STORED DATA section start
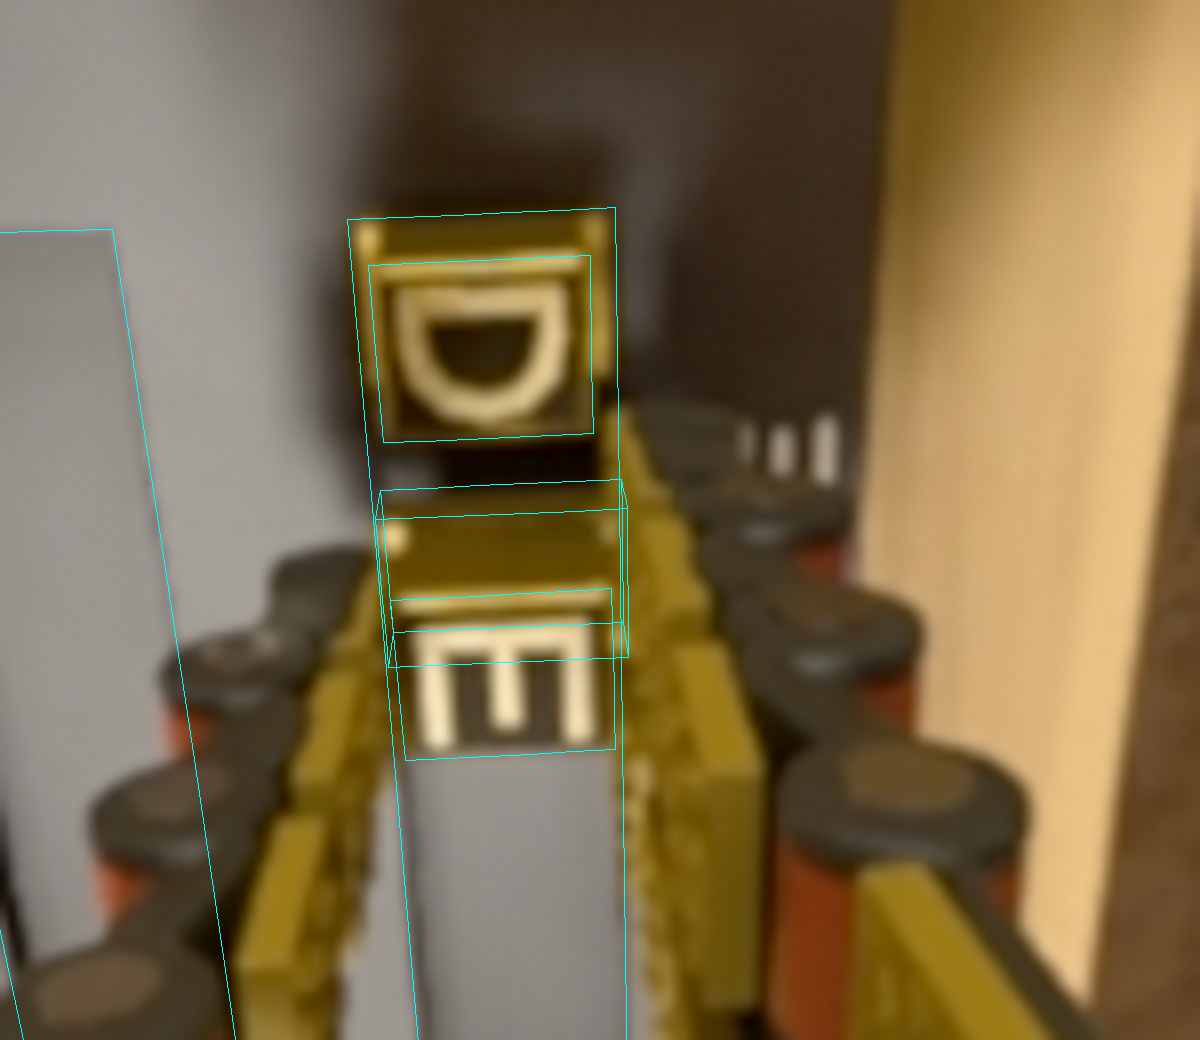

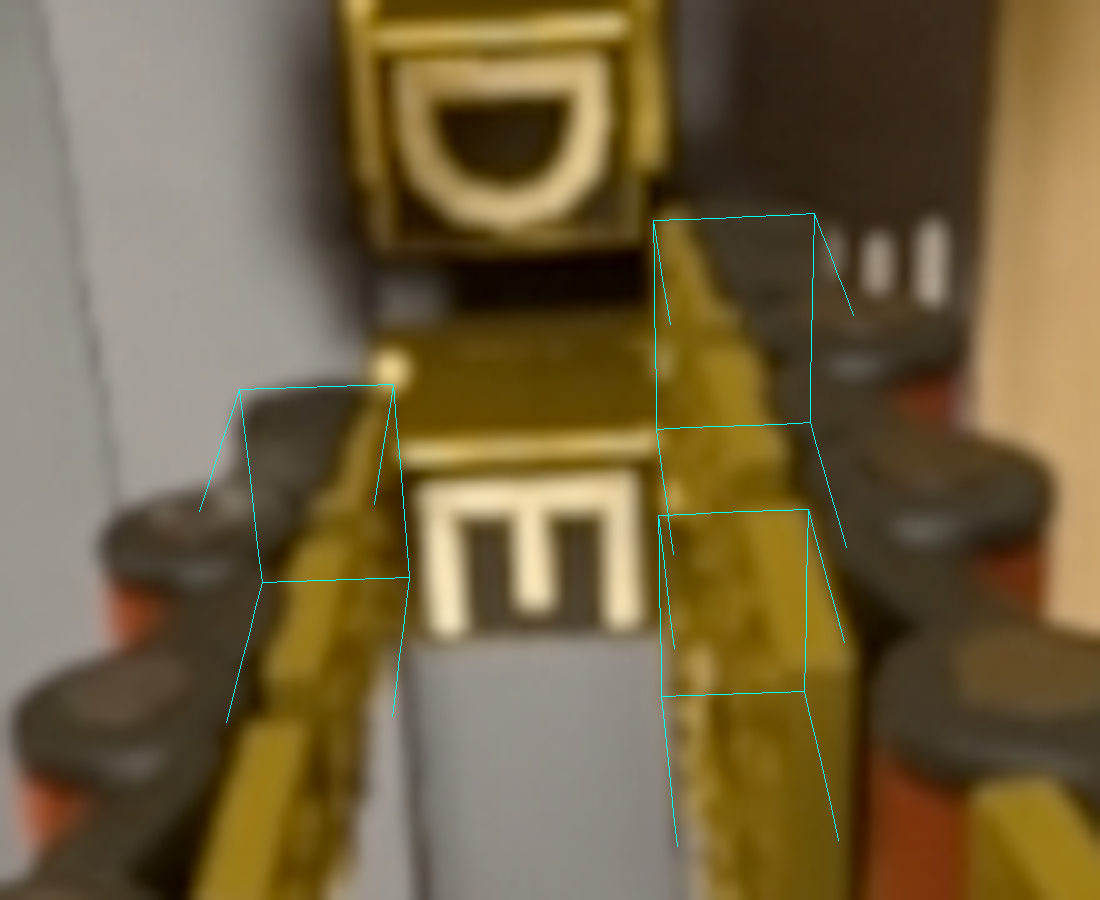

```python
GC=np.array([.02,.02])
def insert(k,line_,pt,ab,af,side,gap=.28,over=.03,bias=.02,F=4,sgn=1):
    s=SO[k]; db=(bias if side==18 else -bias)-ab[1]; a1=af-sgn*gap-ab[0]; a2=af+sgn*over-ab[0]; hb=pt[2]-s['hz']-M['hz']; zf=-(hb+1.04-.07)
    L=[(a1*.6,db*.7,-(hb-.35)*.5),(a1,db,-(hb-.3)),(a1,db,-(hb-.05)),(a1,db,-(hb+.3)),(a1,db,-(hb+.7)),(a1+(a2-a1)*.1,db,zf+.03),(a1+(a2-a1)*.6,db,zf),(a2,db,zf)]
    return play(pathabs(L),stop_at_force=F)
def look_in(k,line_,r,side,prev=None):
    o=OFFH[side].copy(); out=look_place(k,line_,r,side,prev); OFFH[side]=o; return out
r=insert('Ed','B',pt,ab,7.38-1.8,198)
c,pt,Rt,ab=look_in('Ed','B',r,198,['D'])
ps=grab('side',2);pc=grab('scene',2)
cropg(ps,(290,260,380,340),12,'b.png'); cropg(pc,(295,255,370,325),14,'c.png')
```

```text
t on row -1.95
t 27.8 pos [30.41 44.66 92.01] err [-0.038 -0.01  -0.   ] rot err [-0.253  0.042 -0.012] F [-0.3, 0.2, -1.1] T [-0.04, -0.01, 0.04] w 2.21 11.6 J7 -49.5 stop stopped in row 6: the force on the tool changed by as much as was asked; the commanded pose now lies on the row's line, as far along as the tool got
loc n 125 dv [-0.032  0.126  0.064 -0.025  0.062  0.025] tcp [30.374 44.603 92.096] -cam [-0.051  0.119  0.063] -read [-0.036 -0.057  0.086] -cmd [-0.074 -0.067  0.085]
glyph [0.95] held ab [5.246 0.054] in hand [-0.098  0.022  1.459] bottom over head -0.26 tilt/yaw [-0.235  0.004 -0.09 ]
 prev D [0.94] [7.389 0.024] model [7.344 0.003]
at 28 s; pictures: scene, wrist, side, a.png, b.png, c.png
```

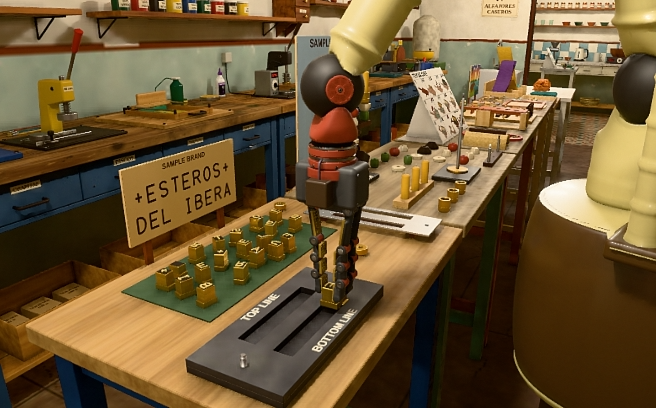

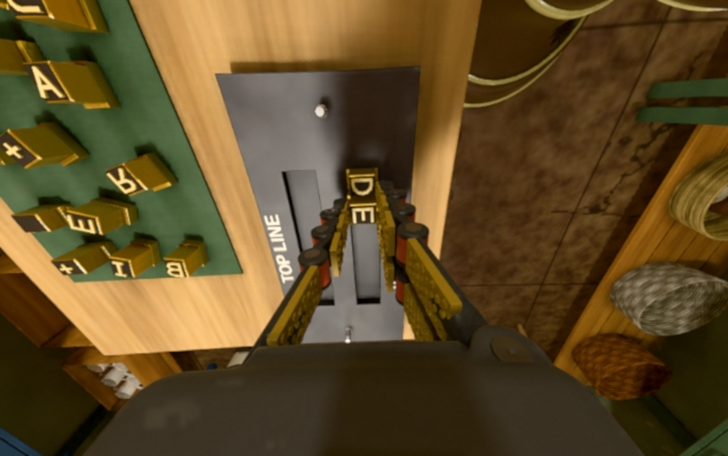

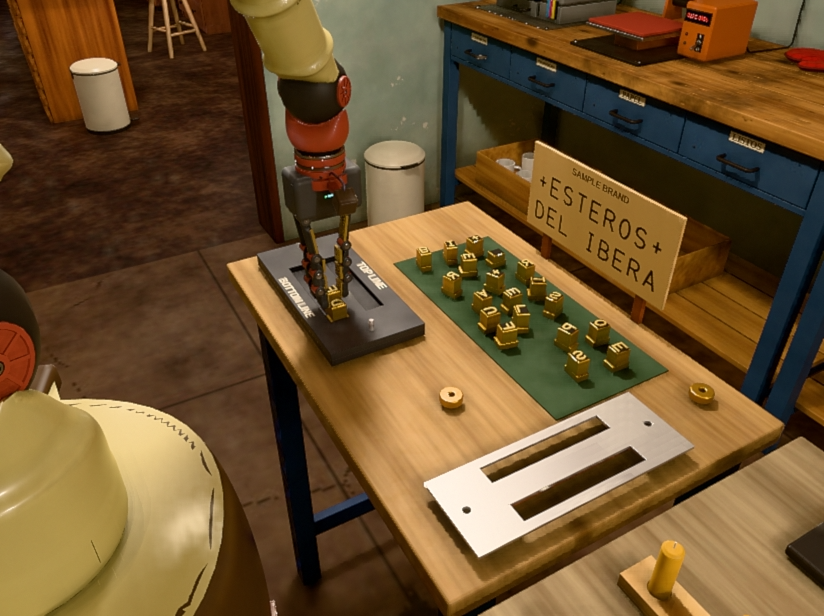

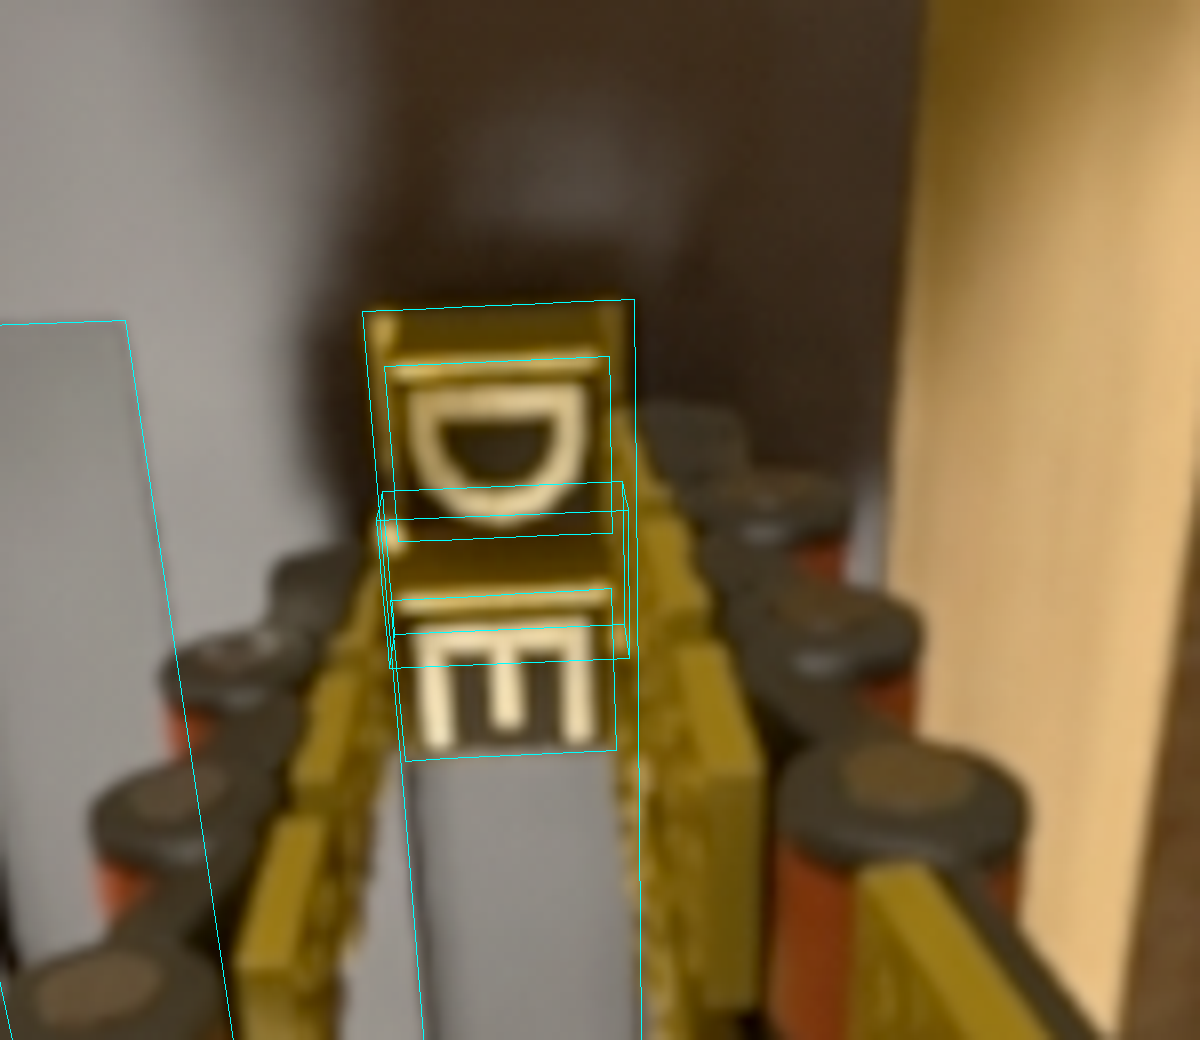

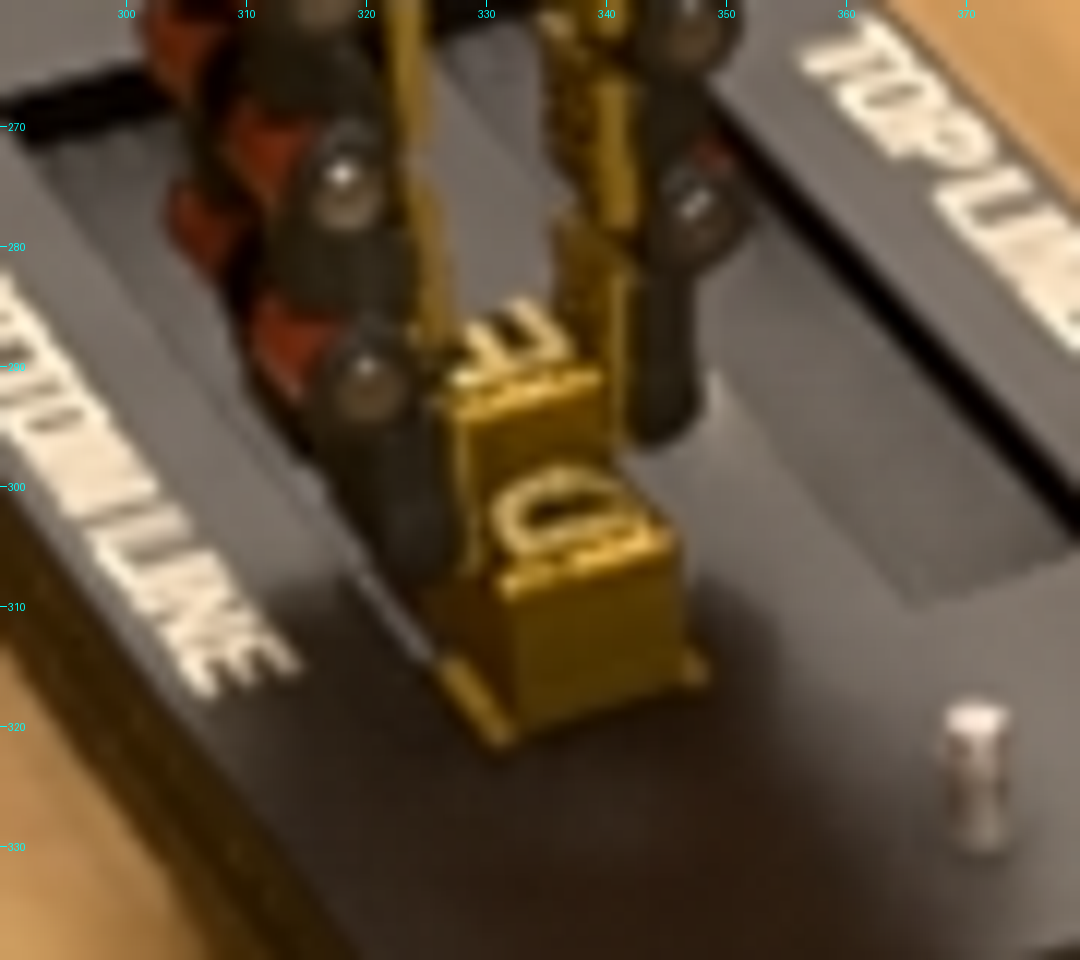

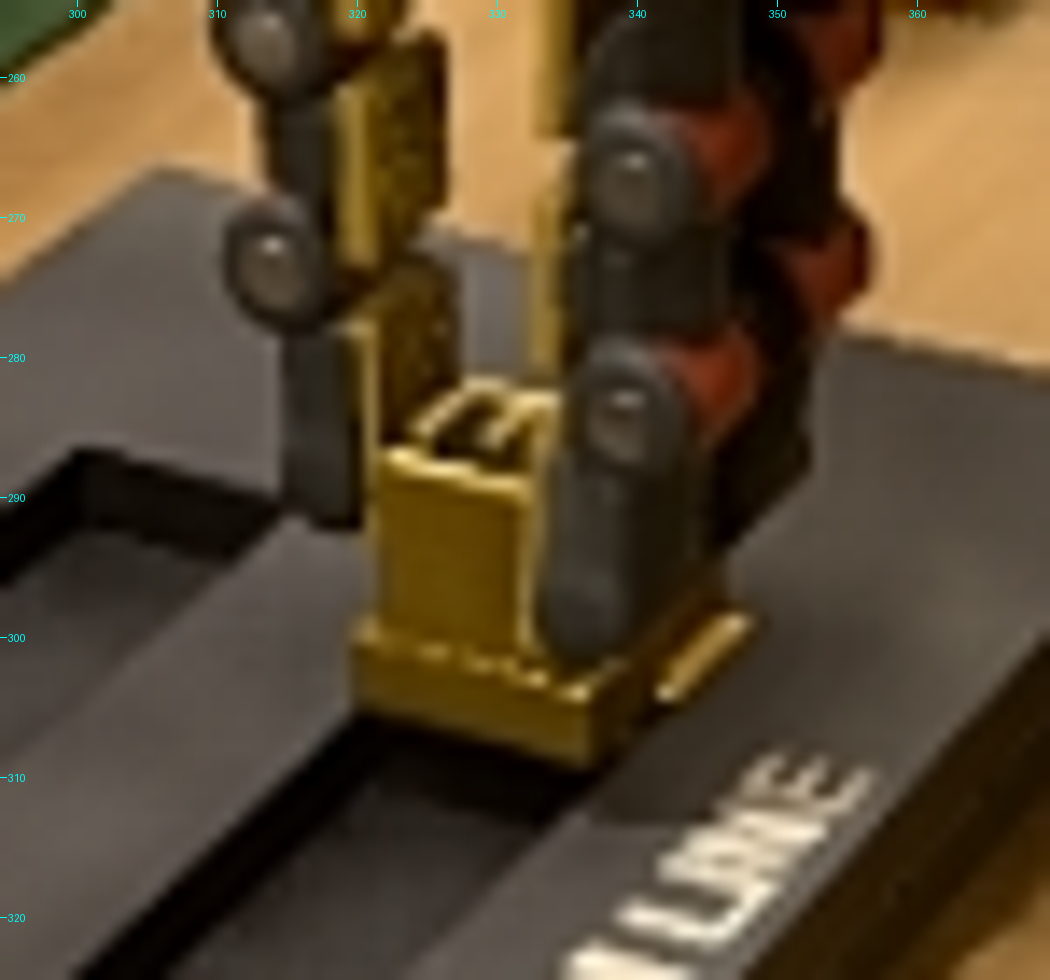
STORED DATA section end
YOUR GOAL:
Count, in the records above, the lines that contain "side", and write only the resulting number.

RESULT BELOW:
6